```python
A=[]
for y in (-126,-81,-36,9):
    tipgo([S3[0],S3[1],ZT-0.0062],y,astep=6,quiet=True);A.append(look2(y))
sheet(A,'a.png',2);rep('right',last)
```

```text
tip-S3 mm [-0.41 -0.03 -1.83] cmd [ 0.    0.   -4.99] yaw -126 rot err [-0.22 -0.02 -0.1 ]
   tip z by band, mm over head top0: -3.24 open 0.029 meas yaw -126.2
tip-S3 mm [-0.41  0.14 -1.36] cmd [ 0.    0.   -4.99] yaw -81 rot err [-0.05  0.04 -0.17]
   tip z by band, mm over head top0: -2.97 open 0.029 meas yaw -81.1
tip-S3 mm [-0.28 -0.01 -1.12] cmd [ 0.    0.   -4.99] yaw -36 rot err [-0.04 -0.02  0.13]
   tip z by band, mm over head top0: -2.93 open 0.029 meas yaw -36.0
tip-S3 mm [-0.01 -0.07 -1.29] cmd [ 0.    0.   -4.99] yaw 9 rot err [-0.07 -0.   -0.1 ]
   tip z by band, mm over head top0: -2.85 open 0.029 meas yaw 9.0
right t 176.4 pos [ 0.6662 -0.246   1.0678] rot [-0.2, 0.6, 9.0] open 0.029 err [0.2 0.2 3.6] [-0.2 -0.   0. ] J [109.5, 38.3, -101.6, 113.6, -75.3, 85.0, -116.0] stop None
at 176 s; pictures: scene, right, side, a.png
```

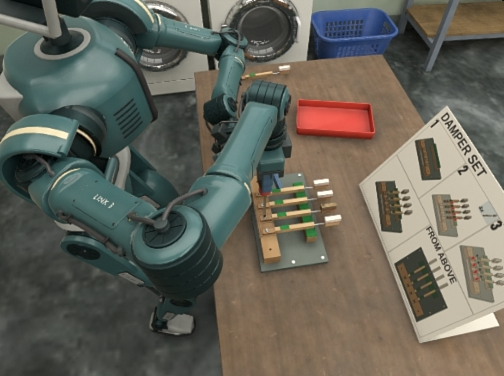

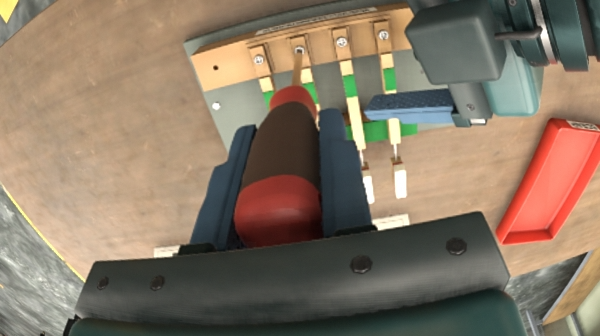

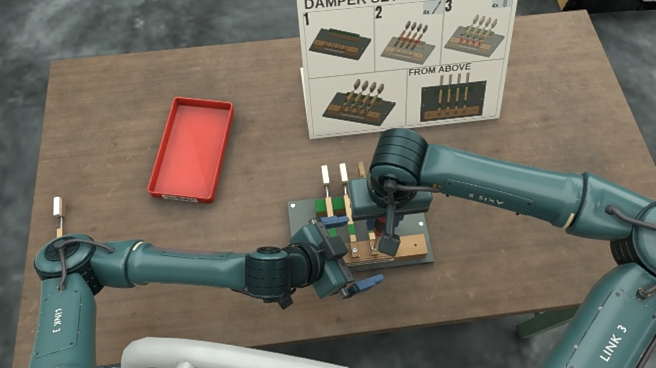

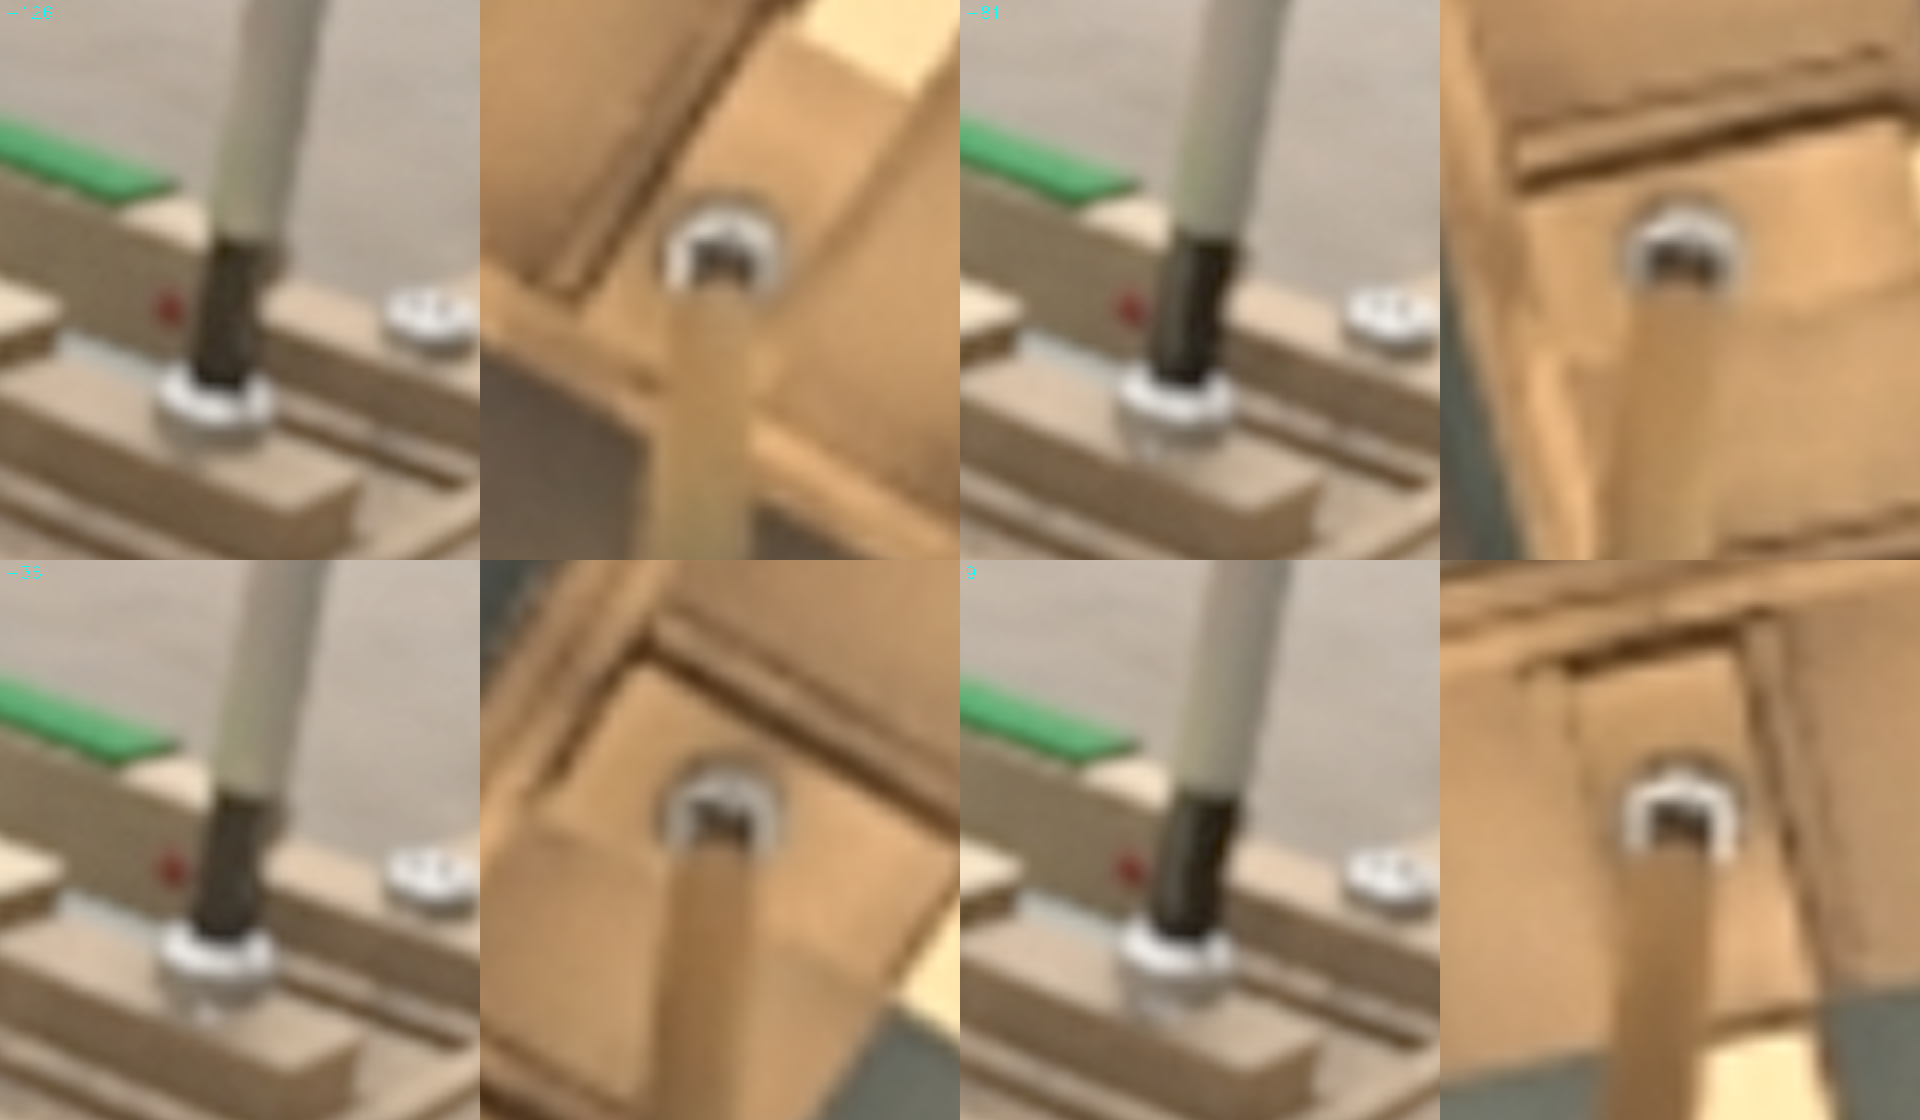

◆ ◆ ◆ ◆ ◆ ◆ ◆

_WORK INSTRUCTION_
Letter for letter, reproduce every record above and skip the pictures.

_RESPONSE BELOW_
```python
A=[]
for y in (-126,-81,-36,9):
    tipgo([S3[0],S3[1],ZT-0.0062],y,astep=6,quiet=True);A.append(look2(y))
sheet(A,'a.png',2);rep('right',last)
```

```text
tip-S3 mm [-0.41 -0.03 -1.83] cmd [ 0.    0.   -4.99] yaw -126 rot err [-0.22 -0.02 -0.1 ]
   tip z by band, mm over head top0: -3.24 open 0.029 meas yaw -126.2
tip-S3 mm [-0.41  0.14 -1.36] cmd [ 0.    0.   -4.99] yaw -81 rot err [-0.05  0.04 -0.17]
   tip z by band, mm over head top0: -2.97 open 0.029 meas yaw -81.1
tip-S3 mm [-0.28 -0.01 -1.12] cmd [ 0.    0.   -4.99] yaw -36 rot err [-0.04 -0.02  0.13]
   tip z by band, mm over head top0: -2.93 open 0.029 meas yaw -36.0
tip-S3 mm [-0.01 -0.07 -1.29] cmd [ 0.    0.   -4.99] yaw 9 rot err [-0.07 -0.   -0.1 ]
   tip z by band, mm over head top0: -2.85 open 0.029 meas yaw 9.0
right t 176.4 pos [ 0.6662 -0.246   1.0678] rot [-0.2, 0.6, 9.0] open 0.029 err [0.2 0.2 3.6] [-0.2 -0.   0. ] J [109.5, 38.3, -101.6, 113.6, -75.3, 85.0, -116.0] stop None
at 176 s; pictures: scene, right, side, a.png
```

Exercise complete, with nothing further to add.